Turut hadir di acara tersebut dr. H. Deden Bonni Koswara, MM., Kepala Dinas Kesehatan Kabupaten Indramayu. Ya, bahkan di pulau Jawa saja masih ada beberapa daerah yang AKI dan AKBnya tinggi. Salah satunya di Indramayu.
Dari alat ini yang berbentuk kotak ini akan terdengar suara detak
jantung janin. Sedangkan grafik kontraksi ibu hamil akan terlihat
langsung di aplikasi
Senada dengan dr. H. Deden, Mariana A. Sailana, S.Tr. Keb., Pengelola KIA Dinas Kesehatan Kabupaten Kupang, juga mengatakan kalau teknologi ini efektif menurunkan AKI dan AKB di sana. Sejak Desember 2018, sudah ada 14 puskesmas yang menggunakannya. Sebanyak 47 bidan sudah memeriksa 1471 ibu hamil dengan alat ini dan mendeteksi 991 ibu hamil yang berisiko. AKI pun berhasil diturunkan dari 8 juta jiwa menjadi 5 juta jiwa.
TeleCTG memang sudah terbukti signifikan menurunkan AKI dan AKB. Beberapa negara sudah tertarik untuk membeli alat ini. Tetapi, alat ini gak bisa dimiliki perorangan, ya. Karena memang untuk tenaga kesehatan yang berada di daerah tertinggal. Untuk daftar di aplikasinya saya, bisa harus memasukkan nomor STR dulu.

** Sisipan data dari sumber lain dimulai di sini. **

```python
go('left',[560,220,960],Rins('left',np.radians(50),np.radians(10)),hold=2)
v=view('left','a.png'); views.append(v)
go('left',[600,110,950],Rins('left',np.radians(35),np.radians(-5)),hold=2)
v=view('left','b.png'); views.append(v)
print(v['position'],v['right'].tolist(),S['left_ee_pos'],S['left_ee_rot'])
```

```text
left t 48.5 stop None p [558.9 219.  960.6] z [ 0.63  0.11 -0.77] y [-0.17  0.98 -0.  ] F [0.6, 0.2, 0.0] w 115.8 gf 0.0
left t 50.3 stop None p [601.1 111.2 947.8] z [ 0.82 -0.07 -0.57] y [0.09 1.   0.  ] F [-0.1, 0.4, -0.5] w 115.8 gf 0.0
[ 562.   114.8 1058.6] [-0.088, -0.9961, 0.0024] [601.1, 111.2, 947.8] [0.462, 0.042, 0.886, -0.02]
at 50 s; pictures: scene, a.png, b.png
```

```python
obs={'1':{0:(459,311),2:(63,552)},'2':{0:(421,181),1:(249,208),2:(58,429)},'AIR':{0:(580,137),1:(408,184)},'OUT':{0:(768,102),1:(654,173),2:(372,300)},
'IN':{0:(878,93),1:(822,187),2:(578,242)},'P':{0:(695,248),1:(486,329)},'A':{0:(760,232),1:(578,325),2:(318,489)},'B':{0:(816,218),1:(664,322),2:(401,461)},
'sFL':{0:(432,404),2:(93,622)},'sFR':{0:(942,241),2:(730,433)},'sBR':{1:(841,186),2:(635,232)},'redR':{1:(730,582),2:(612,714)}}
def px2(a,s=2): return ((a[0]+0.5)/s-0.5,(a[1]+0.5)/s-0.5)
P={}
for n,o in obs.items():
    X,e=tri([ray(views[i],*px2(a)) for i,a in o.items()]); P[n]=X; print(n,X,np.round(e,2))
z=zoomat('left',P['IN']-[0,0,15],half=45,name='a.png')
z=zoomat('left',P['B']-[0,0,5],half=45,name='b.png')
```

Bukanu pula tantangannya sudah tidak ada. Alat ini menggunakan battere sebagai solusi di daerah yang belum ada pasokan listrik. Kendala lainnya adalah sinyal internet. Mariana mengatakan, ada daerah di Kupang yang belum memiliki sinyal internet dari Indonesia. Sehingga para bidan menggunakan nomor provider dari negara tetangga supaya tetap bisa mengoperasikan TeleCTG.
Diharapkan Kementrian PDTT dan Kementrian lain yang terkait bisa mengatasi permasalahan yang ada. Sehingga AKI dan AKB di daerah tertinggal bisa semakin diturunkan. Demi terwujudnya rencana pemerintah, Memiliki SDM yang unggul, sehat, dan berkualitas. Demi Indonesia maju.